Referring to Tom Wolfe’s background in journalism, Anthony Burgess claimed that Bonfire Of The Vanities was not literature. I have that feeling about Faithless. There is little in the way of poetry. The language works with verbs and dialogue, giving us the bare bones of the matter. Some events are startling, fires and stabbings but they come at us in camouflage, unruffling the inexorable rise of the new money. I finished feeling a little battered, repressed and depressed, but I identified with its version of the Eighties. Like the book they seemed cold and gaudy, gauche and defeated. Unlike Jello Salad, there’s the chime of truth to Faithless. That’s some kind of success.

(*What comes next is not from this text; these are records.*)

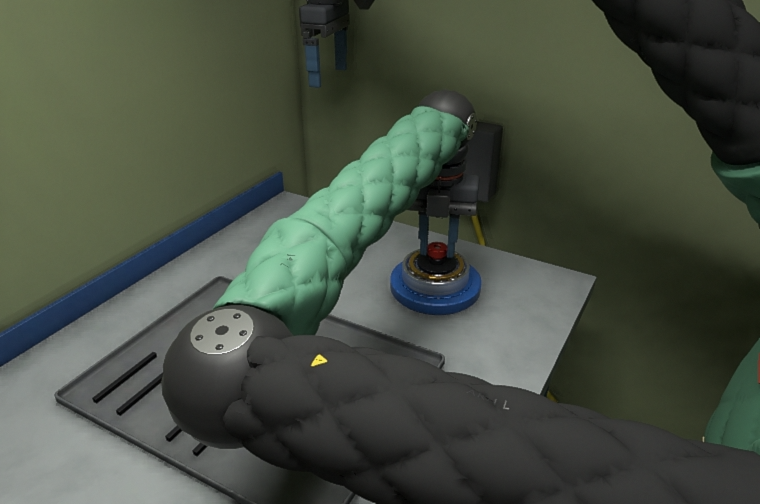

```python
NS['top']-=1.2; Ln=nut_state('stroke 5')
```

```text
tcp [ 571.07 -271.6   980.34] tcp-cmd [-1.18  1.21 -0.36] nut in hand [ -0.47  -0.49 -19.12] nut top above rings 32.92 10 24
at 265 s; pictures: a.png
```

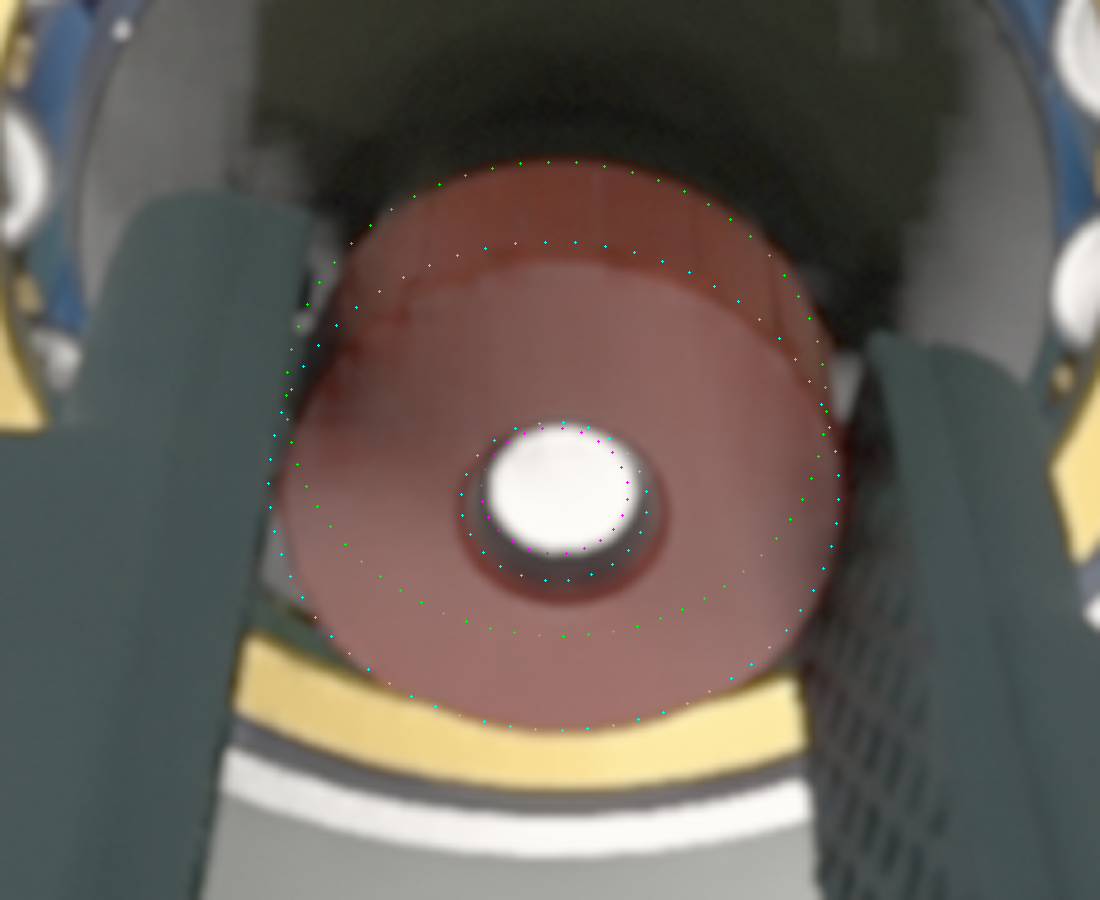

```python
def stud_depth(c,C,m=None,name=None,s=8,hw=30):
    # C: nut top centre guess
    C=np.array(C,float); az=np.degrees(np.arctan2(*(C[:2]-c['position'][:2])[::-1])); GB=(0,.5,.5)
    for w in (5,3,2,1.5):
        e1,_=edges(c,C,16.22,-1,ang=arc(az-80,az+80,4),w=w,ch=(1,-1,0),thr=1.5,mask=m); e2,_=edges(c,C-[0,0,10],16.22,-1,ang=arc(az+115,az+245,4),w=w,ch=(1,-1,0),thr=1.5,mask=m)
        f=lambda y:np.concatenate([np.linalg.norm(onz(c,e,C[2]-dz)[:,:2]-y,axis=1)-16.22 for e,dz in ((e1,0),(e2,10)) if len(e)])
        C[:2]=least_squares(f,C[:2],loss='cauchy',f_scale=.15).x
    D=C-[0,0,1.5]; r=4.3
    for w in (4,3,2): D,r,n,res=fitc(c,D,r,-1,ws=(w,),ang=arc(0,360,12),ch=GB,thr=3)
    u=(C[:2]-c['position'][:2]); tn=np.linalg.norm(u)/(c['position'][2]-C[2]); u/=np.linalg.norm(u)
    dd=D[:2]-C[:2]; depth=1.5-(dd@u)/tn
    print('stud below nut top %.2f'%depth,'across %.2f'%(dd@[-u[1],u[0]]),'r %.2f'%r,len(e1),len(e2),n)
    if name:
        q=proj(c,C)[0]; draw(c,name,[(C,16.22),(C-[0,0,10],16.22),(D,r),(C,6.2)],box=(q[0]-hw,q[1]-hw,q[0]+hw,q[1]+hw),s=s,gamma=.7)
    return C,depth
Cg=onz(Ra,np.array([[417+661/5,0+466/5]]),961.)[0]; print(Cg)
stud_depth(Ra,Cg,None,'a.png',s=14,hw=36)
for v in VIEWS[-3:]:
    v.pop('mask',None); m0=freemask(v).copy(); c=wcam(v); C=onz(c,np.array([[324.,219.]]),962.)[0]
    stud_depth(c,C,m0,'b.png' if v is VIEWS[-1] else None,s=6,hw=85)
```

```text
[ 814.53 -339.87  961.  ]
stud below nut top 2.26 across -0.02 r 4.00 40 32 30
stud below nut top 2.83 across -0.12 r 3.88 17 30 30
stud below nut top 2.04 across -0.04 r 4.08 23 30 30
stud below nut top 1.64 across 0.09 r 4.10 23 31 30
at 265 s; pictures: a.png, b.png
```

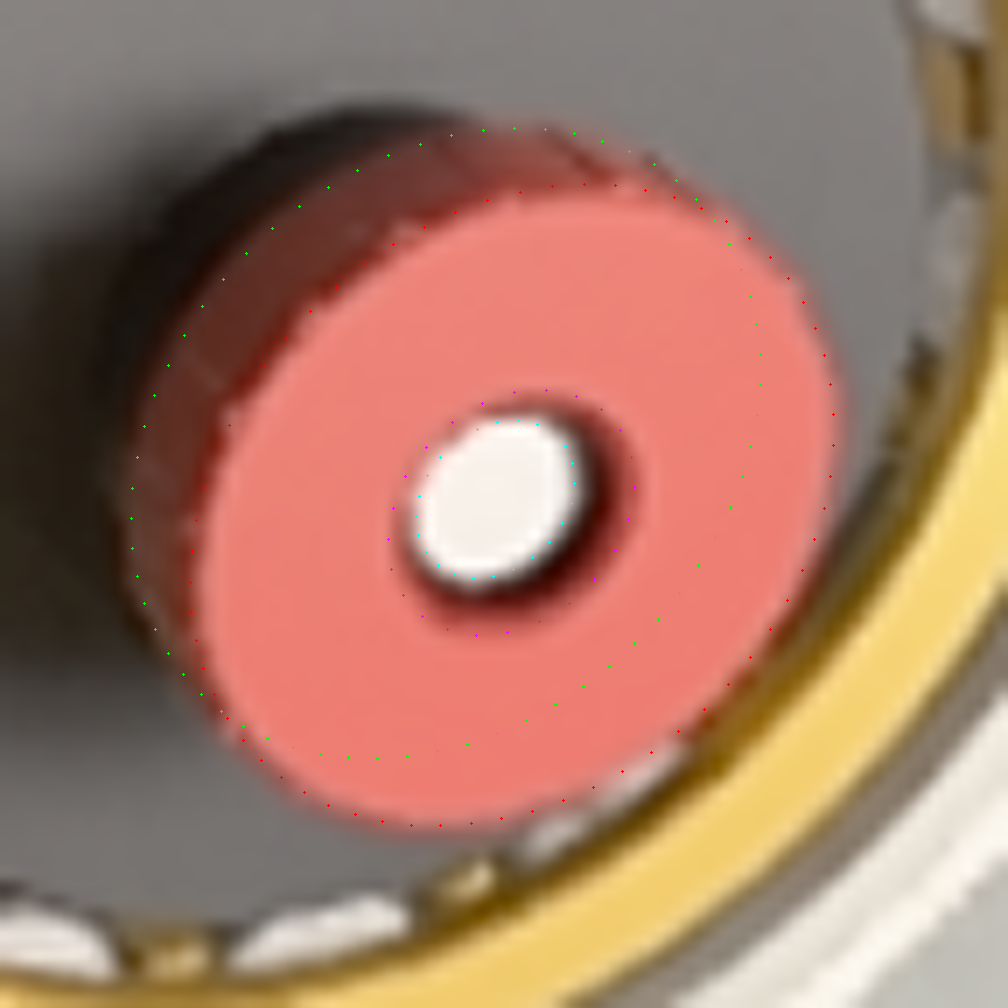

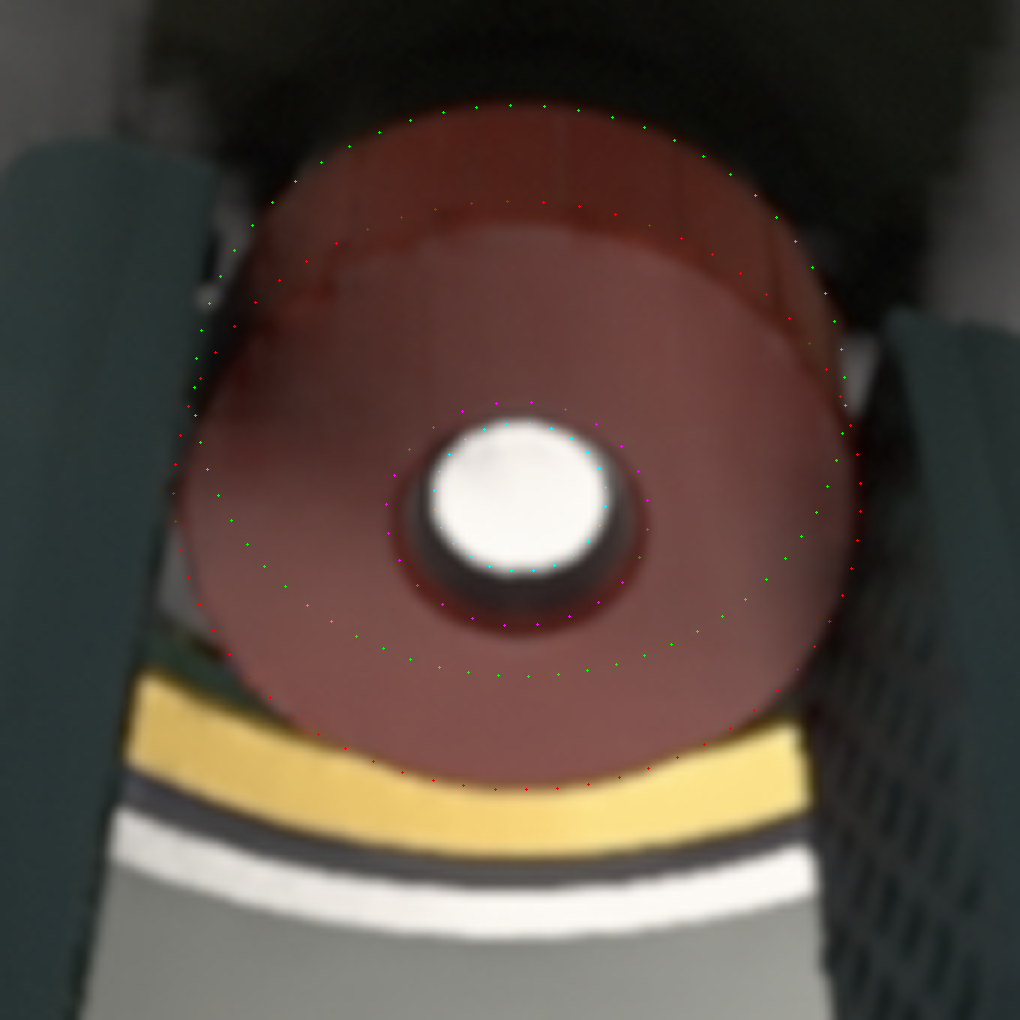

What strikes me about both of these novels, and others, such as those of Jeff Noon, is their specific location. Noon’s Nymphomation takes the streets of Manchester and blasts them into an incredible floral cyberspace. (Indeed, Blincoe’s debut novel Acid Casuals showed the same city’s drug cartels and club mafias through the eyes of a crime noir transsexual out for revenge). Quite literally, mate, these authors are on the street, taking domestic properties and rewriting them anew. The bookshelves have been clogged up with campus novels and home counties romances that were the fruits of a bourgeois formula and little else. Literature is different these days. Rather than getting hung-up on the classics or importing our reading from abroad, there is a home-grown sensibility developing inside the greenhouse. Faithless and Jello Salad are novels about the same London, rendered very differently. As such, they are the latest flowering of an urban literature, growing out of the past with the vehemence of spring and using its feelers to find the future.